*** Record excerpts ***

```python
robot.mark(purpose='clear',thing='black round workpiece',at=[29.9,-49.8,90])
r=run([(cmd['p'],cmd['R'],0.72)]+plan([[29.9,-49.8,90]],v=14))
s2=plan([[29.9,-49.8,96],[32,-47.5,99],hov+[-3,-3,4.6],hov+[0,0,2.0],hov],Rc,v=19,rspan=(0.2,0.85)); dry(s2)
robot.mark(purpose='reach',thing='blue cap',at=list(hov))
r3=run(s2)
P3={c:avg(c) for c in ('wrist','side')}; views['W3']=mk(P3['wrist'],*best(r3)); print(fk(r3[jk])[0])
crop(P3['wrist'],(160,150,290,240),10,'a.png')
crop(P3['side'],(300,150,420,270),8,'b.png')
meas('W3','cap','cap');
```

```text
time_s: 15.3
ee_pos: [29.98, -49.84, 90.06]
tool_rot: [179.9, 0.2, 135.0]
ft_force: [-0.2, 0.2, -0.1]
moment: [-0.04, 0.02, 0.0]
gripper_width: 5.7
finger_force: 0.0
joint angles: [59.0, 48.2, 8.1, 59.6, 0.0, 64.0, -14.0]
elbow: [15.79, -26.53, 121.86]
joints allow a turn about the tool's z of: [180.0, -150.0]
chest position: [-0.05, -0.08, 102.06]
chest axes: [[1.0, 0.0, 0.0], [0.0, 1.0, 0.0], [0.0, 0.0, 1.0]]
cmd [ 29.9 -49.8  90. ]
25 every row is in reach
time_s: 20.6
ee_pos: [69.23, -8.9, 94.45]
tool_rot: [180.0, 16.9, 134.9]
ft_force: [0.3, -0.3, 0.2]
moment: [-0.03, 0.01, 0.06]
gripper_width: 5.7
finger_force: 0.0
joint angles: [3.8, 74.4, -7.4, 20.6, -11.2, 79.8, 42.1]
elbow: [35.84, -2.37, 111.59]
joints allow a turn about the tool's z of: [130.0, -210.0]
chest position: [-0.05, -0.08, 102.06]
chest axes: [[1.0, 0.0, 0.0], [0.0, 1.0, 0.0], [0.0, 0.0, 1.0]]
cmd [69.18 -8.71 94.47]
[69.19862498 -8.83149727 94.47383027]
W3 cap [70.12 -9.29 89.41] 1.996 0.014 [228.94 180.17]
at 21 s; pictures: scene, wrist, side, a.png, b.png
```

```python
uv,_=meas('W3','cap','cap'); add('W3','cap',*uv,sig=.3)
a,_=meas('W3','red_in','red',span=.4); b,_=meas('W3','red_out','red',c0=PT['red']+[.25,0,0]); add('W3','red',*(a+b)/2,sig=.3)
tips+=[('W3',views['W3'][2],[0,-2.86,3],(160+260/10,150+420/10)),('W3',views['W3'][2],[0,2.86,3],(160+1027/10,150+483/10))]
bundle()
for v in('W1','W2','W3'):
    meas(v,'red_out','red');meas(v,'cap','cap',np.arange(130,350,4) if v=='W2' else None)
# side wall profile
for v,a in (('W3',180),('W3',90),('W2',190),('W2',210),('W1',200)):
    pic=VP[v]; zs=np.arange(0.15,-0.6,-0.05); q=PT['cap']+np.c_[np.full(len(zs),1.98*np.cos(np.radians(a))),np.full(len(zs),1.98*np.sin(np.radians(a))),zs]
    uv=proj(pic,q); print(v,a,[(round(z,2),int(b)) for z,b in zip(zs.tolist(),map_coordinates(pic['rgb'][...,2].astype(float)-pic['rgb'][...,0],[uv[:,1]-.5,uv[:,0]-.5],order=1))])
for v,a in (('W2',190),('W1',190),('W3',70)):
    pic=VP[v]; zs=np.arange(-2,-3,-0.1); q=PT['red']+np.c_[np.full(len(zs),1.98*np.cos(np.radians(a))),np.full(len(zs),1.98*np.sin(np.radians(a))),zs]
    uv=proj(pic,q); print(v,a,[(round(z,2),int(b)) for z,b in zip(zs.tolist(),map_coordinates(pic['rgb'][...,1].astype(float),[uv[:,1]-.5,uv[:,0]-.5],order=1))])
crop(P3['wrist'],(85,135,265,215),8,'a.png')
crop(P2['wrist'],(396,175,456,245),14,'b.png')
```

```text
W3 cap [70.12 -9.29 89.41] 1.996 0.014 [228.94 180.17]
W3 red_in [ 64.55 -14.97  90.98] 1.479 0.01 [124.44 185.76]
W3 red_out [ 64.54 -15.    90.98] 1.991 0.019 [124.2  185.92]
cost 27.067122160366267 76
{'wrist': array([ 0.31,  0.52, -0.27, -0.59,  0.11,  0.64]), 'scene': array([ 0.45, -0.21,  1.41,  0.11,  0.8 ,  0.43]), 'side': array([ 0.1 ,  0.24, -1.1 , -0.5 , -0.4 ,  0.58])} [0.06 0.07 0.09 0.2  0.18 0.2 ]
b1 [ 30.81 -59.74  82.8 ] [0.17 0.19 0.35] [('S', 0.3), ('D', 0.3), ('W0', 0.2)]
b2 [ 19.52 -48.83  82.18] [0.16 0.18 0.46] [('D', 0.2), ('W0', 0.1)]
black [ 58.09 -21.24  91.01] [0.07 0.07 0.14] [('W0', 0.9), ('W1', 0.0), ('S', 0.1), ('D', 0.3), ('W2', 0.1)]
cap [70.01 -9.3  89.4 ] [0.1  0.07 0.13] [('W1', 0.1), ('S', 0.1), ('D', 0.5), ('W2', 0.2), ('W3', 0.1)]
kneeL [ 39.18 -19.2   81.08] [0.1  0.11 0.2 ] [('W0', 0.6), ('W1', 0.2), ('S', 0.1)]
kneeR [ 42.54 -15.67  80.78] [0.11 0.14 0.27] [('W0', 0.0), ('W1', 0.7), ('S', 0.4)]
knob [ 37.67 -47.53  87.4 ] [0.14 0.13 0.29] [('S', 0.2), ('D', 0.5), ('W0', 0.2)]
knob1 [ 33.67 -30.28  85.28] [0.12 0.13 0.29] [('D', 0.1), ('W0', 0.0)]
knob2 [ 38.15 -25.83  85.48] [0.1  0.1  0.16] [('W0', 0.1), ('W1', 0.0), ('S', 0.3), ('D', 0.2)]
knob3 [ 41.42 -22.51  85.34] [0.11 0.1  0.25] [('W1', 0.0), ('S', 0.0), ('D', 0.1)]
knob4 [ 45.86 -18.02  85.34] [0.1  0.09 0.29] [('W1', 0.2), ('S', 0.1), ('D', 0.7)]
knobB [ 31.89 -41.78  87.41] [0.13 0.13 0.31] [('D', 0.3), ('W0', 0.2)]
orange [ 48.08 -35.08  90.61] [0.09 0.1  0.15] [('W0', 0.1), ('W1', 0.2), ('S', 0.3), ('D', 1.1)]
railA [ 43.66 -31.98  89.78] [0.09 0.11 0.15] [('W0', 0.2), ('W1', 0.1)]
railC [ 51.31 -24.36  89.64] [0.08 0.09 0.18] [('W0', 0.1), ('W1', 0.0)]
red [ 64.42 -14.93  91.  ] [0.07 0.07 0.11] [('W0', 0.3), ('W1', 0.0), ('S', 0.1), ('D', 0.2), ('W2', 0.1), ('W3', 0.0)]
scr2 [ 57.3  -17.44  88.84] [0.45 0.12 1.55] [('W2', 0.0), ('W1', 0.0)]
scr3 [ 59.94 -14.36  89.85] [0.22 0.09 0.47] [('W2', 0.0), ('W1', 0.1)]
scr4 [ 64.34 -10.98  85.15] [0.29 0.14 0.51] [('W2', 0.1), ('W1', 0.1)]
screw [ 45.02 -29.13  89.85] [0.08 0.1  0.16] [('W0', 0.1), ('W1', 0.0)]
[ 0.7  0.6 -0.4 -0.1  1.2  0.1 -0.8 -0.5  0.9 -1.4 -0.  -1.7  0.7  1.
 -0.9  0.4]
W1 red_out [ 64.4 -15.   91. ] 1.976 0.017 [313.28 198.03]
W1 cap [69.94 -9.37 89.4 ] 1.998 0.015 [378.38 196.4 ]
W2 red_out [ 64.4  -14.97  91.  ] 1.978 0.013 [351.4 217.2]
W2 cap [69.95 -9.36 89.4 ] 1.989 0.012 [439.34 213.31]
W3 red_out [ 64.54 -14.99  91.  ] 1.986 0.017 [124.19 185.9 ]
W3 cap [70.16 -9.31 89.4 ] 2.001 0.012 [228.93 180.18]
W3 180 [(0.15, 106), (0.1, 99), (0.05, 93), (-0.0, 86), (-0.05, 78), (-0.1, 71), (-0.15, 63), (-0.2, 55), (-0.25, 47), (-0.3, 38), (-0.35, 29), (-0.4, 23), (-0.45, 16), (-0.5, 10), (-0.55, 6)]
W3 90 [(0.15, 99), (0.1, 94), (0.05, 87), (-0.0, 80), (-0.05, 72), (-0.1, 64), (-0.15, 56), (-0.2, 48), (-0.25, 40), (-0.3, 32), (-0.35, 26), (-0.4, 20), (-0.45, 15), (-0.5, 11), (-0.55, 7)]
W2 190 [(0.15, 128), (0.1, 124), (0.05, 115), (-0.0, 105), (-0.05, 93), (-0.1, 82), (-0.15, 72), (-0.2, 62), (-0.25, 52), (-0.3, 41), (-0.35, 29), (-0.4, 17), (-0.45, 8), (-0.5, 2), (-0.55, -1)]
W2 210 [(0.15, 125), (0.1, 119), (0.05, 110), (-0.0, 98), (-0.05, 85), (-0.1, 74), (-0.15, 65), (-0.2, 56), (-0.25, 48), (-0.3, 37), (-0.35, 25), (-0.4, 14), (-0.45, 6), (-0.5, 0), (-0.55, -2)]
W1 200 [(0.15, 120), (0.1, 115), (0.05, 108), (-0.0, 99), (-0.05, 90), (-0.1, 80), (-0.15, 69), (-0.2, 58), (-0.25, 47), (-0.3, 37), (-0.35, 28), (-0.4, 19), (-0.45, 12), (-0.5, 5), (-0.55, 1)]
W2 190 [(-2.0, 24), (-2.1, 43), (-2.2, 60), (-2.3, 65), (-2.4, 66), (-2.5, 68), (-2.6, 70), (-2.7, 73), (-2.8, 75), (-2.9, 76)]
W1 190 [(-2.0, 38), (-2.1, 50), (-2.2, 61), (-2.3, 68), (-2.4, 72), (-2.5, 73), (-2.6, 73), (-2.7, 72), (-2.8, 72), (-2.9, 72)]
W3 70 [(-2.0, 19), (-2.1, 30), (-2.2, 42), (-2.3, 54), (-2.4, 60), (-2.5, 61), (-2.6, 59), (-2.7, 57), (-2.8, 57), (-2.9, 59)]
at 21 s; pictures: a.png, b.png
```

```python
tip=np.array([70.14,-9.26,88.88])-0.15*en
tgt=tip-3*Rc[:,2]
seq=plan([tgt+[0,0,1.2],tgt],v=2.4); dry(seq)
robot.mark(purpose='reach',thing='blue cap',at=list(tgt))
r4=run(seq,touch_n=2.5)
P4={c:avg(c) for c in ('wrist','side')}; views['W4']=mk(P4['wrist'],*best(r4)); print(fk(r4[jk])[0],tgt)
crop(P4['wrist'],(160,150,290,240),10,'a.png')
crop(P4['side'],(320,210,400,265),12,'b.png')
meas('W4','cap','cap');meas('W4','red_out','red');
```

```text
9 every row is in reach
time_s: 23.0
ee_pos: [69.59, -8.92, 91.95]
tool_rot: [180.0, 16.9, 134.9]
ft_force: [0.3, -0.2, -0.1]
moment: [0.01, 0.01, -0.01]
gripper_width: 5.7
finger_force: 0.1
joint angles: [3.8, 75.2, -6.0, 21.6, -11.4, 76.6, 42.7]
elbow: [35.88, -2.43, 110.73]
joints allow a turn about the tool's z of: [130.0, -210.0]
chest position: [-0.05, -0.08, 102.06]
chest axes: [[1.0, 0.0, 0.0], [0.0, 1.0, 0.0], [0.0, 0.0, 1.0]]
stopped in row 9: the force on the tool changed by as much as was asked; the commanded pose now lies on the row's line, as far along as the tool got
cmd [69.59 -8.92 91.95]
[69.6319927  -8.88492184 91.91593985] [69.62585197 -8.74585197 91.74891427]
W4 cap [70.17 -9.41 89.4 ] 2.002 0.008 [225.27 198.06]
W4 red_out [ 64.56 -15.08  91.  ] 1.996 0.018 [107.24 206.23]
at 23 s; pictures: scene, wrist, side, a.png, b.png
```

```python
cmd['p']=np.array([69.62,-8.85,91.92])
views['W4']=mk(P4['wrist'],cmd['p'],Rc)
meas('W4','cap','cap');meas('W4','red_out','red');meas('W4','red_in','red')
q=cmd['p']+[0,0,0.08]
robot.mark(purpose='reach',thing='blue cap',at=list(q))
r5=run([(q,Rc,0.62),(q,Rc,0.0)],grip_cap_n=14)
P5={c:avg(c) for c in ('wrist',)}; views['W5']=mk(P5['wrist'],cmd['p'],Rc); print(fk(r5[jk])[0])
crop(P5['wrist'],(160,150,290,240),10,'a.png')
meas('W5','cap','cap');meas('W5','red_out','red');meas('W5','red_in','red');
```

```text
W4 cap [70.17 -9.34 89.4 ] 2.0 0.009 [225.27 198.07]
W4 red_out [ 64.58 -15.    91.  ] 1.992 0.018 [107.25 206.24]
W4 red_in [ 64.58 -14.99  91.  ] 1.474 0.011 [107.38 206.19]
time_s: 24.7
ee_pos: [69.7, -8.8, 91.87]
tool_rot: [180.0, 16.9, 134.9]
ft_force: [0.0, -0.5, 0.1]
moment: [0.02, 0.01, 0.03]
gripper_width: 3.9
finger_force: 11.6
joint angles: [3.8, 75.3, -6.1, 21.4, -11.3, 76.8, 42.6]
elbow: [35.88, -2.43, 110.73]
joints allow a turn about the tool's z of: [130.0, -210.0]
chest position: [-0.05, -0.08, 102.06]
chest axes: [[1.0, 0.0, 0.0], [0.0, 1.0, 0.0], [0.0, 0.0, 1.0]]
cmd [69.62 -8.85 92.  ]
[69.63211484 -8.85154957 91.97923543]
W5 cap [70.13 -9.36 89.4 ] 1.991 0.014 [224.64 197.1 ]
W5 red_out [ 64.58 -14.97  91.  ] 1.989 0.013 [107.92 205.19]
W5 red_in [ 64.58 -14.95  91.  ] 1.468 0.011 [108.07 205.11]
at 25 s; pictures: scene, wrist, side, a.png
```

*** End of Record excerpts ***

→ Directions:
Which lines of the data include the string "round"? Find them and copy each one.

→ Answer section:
robot.mark(purpose='clear',thing='black round workpiece',at=[29.9,-49.8,90])
    uv=proj(pic,q); print(v,a,[(round(z,2),int(b)) for z,b in zip(zs.tolist(),map_coordinates(pic['rgb'][...,2].astype(float)-pic['rgb'][...,0],[uv[:,1]-.5,uv[:,0]-.5],order=1))])
    uv=proj(pic,q); print(v,a,[(round(z,2),int(b)) for z,b in zip(zs.tolist(),map_coordinates(pic['rgb'][...,1].astype(float),[uv[:,1]-.5,uv[:,0]-.5],order=1))])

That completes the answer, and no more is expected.